ArsD enhances the activity of the ArsAB pump in vivo. (A) Molecular competition between cells with arsDAB and arsAB. Cells of E. coli strain AW3110 bearing either pSE-AB or pSE-DAB were grown separately or in mixed culture of each for 9 days with daily dilutions into fresh LB medium containing 10 μM sodium arsenite, as described in Materials and Methods. The plasmids from equal amounts of cells were extracted and digested with restriction enzymes XbaI and BamHI, and equal amounts of DNA containing the restriction fragments were separated by electrophoresis on a 1% agarose gel. Both plasmids produced a large fragment (data not shown) of vector DNA, and both produced a small arsB-containing BamHI fragment of 1.1 kb (fragment Z). Digestion of pSE-AB also produced a 1.6-kb fragment containing most of arsA (fragment Y), and digestion of pSE-DAB yielded the 1.9-kb fragment X containing arsD and most of arsA. The restriction fragments were from cells with only pSE-AB before growth (lane 1) or after 9 days (lane 2), only pSE-DAB before growth (lane 3) or after 9 days (lane 4), or from a mixed culture of cells with either pSE-AB or pSE-DAB before growth (lane 6) or after 3 days (lane 7), 6 days (lane 8), or 9 days (lane 9). Lane 5 contains a standard of λ HindIII-digested DNA. (B) Cells with only arsAB are lost from the population. The fraction of each plasmid was calculated by quantifying bands X, Y, and Z by densitometry. The percentage of the cells with each plasmid was calculated as follows. arsDAB: X/((vector + Z)/2); arsAB: Y/((vector + Z)/2). The data are the mean of values from five separate gels representing three independent experiments. The error bars represent the standard deviation of the mean calculated by using SigmaPlot 9.0. (C) Cells expressing arsDAB maintain lower intracellular arsenite than do cells expressing arsAB. Transport of As(III) was assayed with AW3110 bearing vector plasmids pSE380 and pACBAD (▵) or plasmids with arsB (○), arsAB (▿), arsD and arsAB (□), or arsD and arsB (◇).

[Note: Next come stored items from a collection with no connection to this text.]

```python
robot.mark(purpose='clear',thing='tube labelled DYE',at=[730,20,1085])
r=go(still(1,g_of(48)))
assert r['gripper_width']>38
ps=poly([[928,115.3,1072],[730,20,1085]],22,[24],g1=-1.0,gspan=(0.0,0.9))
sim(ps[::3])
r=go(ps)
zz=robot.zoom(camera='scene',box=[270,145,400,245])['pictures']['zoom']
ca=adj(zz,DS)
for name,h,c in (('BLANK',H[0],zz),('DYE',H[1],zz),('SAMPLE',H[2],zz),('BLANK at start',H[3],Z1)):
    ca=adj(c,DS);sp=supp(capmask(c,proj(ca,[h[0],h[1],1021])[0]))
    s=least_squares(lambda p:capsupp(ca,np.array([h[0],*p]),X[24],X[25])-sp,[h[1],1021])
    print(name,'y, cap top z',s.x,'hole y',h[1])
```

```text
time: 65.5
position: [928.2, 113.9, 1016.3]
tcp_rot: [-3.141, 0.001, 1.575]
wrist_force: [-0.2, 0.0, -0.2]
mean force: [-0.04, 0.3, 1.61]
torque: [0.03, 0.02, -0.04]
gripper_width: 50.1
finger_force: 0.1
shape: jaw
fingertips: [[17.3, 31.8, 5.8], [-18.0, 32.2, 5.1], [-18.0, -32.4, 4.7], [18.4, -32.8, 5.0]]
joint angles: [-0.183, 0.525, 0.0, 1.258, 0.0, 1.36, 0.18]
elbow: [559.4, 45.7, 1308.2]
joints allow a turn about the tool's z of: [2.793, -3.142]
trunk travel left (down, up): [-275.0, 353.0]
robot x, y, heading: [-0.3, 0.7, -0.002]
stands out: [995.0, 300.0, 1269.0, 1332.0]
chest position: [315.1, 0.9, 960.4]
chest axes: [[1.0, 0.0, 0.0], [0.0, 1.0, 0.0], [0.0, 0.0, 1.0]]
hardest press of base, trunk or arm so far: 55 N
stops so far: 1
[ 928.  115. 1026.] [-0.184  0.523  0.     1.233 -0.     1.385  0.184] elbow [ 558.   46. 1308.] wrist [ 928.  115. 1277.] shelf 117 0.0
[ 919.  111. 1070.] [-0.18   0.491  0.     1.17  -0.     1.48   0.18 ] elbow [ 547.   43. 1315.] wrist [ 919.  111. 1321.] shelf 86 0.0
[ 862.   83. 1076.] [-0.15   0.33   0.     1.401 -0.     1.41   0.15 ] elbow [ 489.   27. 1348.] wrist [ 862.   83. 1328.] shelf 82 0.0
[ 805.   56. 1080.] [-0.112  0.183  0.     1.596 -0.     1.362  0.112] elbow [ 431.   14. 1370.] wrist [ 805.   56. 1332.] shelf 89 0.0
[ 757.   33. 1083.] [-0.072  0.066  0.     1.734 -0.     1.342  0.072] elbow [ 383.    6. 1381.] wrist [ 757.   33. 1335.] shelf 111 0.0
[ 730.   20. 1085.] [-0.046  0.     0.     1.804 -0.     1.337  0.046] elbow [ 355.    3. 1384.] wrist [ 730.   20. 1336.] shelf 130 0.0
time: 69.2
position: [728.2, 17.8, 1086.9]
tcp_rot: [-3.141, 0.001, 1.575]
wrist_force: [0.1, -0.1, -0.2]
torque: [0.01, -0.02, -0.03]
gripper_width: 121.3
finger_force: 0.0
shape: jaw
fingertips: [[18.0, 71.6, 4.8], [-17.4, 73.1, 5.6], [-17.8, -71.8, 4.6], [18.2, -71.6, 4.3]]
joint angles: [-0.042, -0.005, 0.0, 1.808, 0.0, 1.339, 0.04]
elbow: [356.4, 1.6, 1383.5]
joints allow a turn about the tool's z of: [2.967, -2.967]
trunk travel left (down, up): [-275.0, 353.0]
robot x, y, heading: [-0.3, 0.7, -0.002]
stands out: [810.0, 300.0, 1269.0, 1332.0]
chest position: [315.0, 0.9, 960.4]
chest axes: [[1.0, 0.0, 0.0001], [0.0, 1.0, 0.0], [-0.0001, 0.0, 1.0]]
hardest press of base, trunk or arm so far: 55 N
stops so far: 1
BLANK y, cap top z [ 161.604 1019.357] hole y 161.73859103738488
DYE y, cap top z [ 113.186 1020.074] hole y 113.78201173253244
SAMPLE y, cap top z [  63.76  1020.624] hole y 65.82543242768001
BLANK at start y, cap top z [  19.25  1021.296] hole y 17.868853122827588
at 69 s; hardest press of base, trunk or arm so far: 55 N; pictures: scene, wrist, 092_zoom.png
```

The effect of the ars genes on arsenite accumulation was examined. Higher rates of extrusion result in lower accumulation (19). Cells of the arsenite-hypersensitive strain AW3110 with no ars genes (vector plasmids pSE380 and pACBAD) accumulated ≈150 pmol As(III) per 109 cells per 10 min (Fig. 1C). Cells expressing only arsB accumulated ≈22 pmol As(III) per 109 cells per 10 min. Expression of arsAB resulted in decreased accumulation to ≈7 pmol As(III) per 109 cells per 10 min, reflecting more efficient arsenite extrusion by the ArsAB pump than by ArsB alone (19). Cells coexpressing arsD and arsAB accumulated substantially less arsenite (≈1 pmol As(III) per 109 cells per 10 min) than did those with arsAB. Cells expressing arsD with only arsB accumulated arsenite to approximately the same level as cells expressing only arsB, indicating that ArsD does not affect expression or activity of ArsB. Immunoblotting showed that arsD does not affect the levels of ArsA produced (see Fig. 7, which is published as supporting information on the PNAS web site). These results clearly show that ArsD enhances the ability of the ArsAB pump to reduce intracellular arsenite.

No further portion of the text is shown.